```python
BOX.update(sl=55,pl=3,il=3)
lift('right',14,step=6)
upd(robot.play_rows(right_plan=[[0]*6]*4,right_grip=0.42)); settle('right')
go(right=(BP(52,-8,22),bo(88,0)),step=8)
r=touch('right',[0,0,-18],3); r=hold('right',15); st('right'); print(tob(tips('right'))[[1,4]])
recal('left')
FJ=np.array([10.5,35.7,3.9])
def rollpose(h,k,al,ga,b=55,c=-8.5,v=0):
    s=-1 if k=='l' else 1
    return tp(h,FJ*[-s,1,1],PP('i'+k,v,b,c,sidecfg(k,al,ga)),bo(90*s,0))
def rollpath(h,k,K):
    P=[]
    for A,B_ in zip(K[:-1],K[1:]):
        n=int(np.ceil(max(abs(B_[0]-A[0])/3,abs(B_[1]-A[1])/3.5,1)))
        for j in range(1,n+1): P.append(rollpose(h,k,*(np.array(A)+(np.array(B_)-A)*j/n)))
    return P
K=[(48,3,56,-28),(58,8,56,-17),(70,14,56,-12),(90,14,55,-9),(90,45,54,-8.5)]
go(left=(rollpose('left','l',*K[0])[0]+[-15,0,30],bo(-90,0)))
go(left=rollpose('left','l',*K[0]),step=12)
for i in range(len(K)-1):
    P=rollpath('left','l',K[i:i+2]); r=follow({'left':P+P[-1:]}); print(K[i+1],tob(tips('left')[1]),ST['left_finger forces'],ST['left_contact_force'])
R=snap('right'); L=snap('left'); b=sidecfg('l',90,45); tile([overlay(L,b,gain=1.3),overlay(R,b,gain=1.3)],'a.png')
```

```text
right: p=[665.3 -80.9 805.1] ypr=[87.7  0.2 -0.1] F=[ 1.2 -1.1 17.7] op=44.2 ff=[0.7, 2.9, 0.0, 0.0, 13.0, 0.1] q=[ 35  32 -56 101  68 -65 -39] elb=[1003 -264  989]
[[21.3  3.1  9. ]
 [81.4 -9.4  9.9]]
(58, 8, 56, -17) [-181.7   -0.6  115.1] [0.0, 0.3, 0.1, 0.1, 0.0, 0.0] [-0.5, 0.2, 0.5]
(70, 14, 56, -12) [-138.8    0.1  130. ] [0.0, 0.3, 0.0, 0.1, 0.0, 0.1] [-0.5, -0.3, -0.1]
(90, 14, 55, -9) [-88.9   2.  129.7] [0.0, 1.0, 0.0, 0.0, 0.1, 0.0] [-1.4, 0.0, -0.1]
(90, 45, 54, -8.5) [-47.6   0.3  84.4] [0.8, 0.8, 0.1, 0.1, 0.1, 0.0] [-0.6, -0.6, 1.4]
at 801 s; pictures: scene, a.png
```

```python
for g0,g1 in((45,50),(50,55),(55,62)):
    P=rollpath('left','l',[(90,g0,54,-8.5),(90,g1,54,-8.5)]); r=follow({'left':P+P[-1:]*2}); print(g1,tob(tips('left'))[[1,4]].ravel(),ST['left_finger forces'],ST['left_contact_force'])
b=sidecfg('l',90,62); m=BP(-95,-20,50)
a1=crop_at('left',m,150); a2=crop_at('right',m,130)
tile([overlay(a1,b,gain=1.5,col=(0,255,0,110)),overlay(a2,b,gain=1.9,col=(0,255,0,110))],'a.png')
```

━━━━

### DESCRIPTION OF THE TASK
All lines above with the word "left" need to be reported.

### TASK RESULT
recal('left')
go(left=(rollpose('left','l',*K[0])[0]+[-15,0,30],bo(-90,0)))
go(left=rollpose('left','l',*K[0]),step=12)
    P=rollpath('left','l',K[i:i+2]); r=follow({'left':P+P[-1:]}); print(K[i+1],tob(tips('left')[1]),ST['left_finger forces'],ST['left_contact_force'])
R=snap('right'); L=snap('left'); b=sidecfg('l',90,45); tile([overlay(L,b,gain=1.3),overlay(R,b,gain=1.3)],'a.png')
    P=rollpath('left','l',[(90,g0,54,-8.5),(90,g1,54,-8.5)]); r=follow({'left':P+P[-1:]*2}); print(g1,tob(tips('left'))[[1,4]].ravel(),ST['left_finger forces'],ST['left_contact_force'])
a1=crop_at('left',m,150); a2=crop_at('right',m,130)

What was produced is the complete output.